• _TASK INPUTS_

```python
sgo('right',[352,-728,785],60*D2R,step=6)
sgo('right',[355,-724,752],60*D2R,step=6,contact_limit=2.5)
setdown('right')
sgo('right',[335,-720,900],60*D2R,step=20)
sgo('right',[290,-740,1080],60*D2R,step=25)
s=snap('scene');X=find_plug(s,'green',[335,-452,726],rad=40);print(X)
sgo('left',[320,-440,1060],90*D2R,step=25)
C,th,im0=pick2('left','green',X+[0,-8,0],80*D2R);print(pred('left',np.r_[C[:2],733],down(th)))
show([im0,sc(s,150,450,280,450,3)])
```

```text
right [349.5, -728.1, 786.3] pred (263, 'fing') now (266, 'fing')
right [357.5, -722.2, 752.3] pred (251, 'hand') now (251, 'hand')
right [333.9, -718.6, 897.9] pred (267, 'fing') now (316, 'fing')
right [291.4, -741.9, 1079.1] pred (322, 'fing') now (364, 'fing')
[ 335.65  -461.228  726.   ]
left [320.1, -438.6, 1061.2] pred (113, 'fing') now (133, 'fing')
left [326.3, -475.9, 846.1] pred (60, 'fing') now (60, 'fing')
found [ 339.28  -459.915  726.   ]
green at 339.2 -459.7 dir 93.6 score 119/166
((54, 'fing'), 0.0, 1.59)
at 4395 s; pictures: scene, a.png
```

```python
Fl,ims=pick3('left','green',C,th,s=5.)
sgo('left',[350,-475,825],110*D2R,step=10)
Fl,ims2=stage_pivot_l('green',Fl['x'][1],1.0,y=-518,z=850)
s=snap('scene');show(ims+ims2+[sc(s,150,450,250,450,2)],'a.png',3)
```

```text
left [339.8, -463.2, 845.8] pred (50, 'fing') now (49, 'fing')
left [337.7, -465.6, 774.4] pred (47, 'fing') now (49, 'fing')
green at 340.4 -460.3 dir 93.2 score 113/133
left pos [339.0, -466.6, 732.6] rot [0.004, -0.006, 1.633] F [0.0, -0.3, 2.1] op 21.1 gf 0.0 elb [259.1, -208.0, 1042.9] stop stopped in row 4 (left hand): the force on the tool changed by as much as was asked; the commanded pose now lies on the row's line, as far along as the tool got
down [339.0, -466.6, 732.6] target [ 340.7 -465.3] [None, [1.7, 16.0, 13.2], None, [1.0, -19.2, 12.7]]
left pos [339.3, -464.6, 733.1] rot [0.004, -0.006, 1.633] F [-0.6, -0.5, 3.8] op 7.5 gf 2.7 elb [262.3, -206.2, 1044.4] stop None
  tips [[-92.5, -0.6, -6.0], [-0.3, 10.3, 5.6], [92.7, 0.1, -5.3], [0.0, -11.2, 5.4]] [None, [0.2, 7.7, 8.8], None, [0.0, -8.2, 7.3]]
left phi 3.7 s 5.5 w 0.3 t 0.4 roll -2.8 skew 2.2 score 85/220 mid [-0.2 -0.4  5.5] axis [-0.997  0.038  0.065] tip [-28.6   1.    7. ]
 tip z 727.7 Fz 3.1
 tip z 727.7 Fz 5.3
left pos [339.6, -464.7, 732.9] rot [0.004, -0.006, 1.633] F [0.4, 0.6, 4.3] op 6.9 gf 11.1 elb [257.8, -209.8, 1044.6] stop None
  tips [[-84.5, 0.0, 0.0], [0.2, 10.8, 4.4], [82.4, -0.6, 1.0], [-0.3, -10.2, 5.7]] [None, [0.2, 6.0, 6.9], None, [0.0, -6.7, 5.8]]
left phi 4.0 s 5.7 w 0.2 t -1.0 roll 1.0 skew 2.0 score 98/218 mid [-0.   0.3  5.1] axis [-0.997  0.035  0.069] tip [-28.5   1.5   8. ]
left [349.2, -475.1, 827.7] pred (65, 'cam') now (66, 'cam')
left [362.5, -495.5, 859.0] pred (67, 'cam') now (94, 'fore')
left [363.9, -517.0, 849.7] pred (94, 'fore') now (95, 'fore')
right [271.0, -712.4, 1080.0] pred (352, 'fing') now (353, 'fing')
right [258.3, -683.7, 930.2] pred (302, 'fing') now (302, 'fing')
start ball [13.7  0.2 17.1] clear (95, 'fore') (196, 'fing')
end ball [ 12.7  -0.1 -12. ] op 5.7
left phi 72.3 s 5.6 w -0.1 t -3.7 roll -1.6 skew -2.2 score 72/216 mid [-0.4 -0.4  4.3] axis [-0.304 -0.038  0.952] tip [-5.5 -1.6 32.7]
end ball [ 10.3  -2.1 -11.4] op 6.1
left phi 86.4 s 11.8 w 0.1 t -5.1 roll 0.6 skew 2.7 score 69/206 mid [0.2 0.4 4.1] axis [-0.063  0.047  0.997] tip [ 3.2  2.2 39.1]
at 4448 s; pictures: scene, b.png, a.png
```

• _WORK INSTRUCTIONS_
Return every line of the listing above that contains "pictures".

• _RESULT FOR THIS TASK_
at 4395 s; pictures: scene, a.png
at 4448 s; pictures: scene, b.png, a.png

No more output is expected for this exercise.